I think that internet-based crowdfunding has a lot of growth potential as a fundraising tool in the arts. It is becoming an appealing way for tech-savvy young donors to get engaged in creative projects and begin giving at a level that is comfortable for them.


In New Orleans, a self-sustaining giving circle develops Next Gen donors, trustees

Community Foundations National Standards Board website, 6/21/11

Emerging Philanthropists of New Orleans is a diverse group of young professionals aged 25-39 who want to make a difference in New Orleans. The idea is simple: Each member donates $500, which is matched dollar for dollar by outside sponsorships. The class divides into issue-based teams that are selected based on the interest of the participants. Grantmaking teams change every year, and have included education, arts, economic development, environment, healthcare and housing. Over the course of six months, each team manages an entire grant process - developing focus statements, issuing RFPs, reviewing applications, conducting site visits, and awarding grants. Realizing that young people may not have the financial assets of their parents and grandparents, EPNO has reached out with the message that anyone can be a philanthropist, and that there is power in numbers.
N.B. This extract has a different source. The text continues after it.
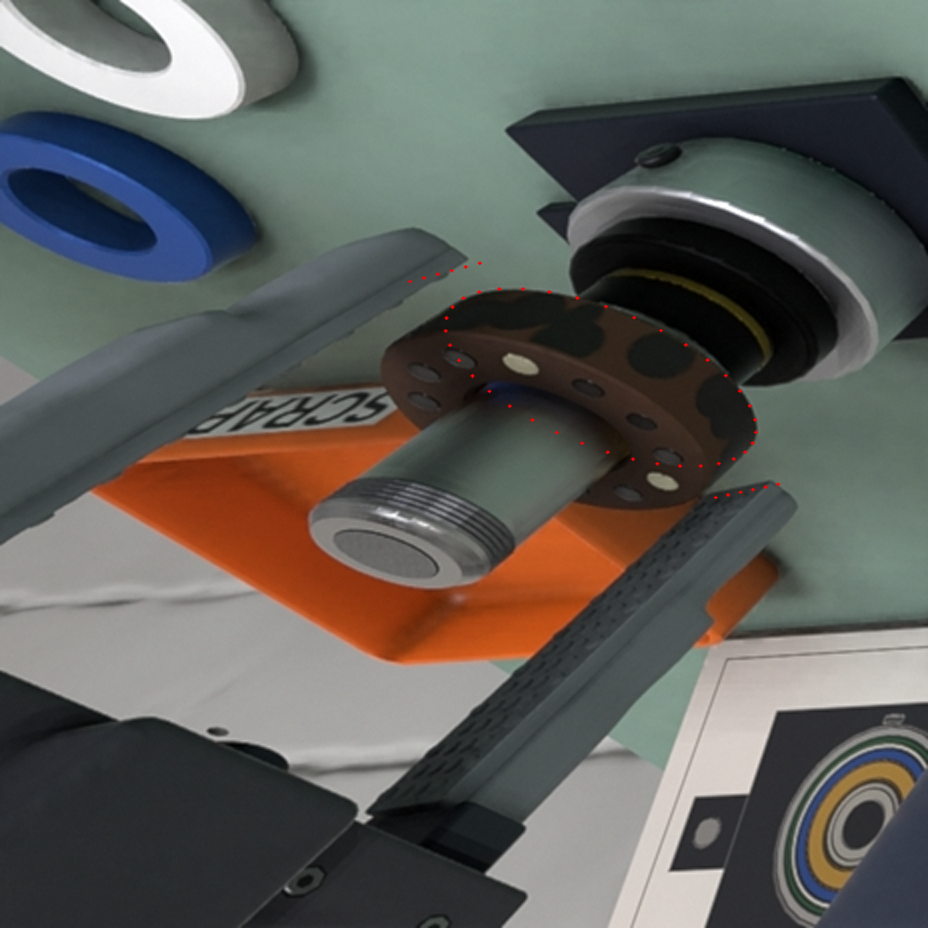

Although giving circles are nothing new, EPNO is unique in that it presents a self-sustaining model both financially (program alums secure matching gifts for all current participants' donations) and in terms of leadership (alums run the program for future classes). This unique model sets EPNO apart. The concept is catching on. The group began in 2009 with a pilot class of 18 individuals. From 2010 to 2011, the applicant pool grew by 75%, with a total of 70 individuals competing for 35 slots in the 2011 Class. "It's pretty unbelievable," says Lauren Jacobs Benjamin, a member of EPNO's advisory board and one of the 18 original EPNO members. "A bunch of working professionals in their 20s and 30s - a traditionally busy and over-committed demographic without much disposable income - are competing to donate their hard-earned income and six months of their time." Since its inception, the group has distributed $47,000 in grants to 13 local nonprofits. EPNO encourages its members to think beyond dollars, however. They encourage members to provide their intellectual capital as a contribution, whether it is proficiency in law, marketing, fundraising or another valuable asset. More than 80% of each class has volunteered or plans to volunteer with the organizations they made grants to. Additionally, many nonprofits that are looking for younger board members have contacted EPNO to connect with their alums.